Let's meet two of the newest additions to the S&P 500, which have surged since their initial public offerings over a decade ago, and also see what Wall Street thinks of each stock heading into 2025.

Apollo Global Management: Up 868% since March 2011 IPO

Apollo Global Management (NYSE: APO) is one of the largest private equity (PE) companies in the world with more than $650 billion in assets under management (AUM) at the end of 2023. The company's flagship PE fund seeks to invest in a range of opportunities across sectors and geographies that generate attractive risk-adjusted returns. Since its inception, Apollo's PE fund has generated 24% net internal rates of return.

The company's largest business, however, is generating returns through credit underwriting and origination, also known as yield. Apollo allocates over $480 billion of AUM to this strategy, which you may have heard referenced as private credit. Yield businesses include corporate fixed income and credit, structured credit, real estate debt, and direct originations. In the third quarter, total AUM associated with private credit reached nearly $598 billion, up over $100 billion year over year.

Private credit has become a larger business for PE shops like Apollo as mainstream banks have faced intense regulation calling for higher capital and liquidity ratios. This, according to many bankers like JPMorgan Chase CEO Jamie Dimon, has shifted some of the traditional bank lending to companies like Apollo. Regulation has also made it less profitable for banks to do traditional loans like mortgages. Over the next five years, Apollo's goal is to roughly double its private credit business to $1.2 trillion AUM.

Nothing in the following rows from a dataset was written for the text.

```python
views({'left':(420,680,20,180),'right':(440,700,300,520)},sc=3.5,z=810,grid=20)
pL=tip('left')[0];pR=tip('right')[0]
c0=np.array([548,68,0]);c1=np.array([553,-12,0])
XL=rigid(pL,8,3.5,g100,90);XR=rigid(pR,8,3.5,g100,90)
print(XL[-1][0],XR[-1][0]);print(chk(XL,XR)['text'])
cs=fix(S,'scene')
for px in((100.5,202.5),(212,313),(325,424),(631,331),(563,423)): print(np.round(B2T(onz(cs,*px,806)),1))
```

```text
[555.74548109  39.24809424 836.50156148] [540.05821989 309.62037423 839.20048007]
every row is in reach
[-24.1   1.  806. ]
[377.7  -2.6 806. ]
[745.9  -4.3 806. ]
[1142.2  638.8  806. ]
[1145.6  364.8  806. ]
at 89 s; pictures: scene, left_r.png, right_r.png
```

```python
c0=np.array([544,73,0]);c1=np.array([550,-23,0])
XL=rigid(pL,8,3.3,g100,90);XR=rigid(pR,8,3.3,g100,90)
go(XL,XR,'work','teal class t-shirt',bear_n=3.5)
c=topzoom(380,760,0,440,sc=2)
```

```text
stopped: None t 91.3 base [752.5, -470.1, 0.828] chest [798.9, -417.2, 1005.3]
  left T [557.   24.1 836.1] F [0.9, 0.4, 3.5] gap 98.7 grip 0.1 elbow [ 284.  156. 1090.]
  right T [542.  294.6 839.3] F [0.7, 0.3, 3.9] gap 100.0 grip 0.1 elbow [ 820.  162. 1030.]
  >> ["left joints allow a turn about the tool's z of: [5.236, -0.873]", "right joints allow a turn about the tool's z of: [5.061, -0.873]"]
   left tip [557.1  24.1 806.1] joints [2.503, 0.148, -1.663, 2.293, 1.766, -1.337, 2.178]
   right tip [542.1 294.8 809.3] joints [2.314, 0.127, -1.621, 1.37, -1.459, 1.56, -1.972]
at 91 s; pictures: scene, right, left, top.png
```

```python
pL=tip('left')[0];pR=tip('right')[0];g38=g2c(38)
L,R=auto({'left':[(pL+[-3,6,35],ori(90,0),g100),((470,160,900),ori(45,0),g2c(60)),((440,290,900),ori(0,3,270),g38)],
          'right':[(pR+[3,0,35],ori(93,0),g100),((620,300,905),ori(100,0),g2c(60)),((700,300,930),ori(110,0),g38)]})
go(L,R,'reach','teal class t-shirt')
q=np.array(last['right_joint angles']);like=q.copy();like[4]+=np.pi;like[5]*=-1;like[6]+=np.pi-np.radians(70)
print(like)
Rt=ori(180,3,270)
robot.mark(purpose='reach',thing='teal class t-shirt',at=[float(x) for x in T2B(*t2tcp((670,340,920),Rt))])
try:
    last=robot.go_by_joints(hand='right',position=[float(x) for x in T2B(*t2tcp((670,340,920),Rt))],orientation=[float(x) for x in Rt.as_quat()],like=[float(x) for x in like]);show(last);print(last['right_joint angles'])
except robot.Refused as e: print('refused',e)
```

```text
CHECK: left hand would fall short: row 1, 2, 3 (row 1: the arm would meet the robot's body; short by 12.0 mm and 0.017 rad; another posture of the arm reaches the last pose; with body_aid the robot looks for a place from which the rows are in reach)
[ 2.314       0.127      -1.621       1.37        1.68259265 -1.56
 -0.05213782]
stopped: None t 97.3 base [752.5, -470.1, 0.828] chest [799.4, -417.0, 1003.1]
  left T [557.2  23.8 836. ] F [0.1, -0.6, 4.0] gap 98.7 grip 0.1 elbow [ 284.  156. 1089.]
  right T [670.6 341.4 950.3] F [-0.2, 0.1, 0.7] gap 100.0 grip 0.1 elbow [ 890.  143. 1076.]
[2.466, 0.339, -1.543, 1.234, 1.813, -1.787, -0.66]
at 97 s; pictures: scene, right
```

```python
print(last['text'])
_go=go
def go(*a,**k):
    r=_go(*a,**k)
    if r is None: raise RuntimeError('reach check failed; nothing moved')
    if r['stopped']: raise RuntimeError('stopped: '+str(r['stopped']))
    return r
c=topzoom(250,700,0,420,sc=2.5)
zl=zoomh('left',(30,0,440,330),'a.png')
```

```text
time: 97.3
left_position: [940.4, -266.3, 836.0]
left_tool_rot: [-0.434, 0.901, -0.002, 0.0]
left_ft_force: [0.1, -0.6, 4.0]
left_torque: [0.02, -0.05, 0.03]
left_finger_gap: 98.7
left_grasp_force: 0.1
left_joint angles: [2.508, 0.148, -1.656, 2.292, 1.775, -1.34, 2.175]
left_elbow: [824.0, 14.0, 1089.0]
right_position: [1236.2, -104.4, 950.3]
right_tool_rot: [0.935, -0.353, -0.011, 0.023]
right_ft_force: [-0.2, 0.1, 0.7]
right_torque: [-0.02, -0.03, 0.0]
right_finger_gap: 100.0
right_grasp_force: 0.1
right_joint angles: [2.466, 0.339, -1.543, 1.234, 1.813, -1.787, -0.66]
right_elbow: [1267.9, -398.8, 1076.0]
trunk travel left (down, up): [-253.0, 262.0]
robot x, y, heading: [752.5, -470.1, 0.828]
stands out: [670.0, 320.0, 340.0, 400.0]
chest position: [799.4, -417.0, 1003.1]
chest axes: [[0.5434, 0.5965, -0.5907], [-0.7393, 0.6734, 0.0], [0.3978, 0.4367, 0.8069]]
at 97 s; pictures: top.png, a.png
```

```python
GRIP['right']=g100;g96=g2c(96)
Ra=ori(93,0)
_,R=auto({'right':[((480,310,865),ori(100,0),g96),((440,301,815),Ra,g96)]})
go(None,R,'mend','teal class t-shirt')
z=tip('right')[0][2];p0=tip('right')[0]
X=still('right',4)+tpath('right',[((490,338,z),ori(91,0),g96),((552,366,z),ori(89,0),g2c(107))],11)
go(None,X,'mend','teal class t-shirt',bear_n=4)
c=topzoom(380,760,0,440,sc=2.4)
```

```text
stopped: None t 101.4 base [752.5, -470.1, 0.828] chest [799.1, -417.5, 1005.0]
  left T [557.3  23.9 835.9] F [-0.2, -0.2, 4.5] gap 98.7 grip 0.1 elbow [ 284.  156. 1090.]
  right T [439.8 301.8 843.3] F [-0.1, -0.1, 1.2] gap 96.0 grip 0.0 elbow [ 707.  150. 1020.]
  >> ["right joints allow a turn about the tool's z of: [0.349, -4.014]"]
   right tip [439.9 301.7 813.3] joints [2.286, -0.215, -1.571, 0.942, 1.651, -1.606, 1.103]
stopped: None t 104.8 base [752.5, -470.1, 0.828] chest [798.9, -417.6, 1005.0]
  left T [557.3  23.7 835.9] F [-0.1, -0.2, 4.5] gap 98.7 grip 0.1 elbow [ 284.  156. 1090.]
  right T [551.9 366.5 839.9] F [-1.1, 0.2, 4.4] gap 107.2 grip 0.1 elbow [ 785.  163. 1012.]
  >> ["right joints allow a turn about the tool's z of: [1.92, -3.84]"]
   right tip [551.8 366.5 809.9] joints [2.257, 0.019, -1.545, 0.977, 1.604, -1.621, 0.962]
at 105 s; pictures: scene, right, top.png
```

The stock has performed well, especially as banks have faced tougher regulatory capital requirements under President Joe Biden's administration. However, President-elect Donald Trump's administration is expected to go much easier on the banks, so this may change. Since going public in March 2011, Apollo's stock is up nearly 888%. The stock has also surged 91% this year, which is incredible for a large-cap, non-artificial intelligence financial stock.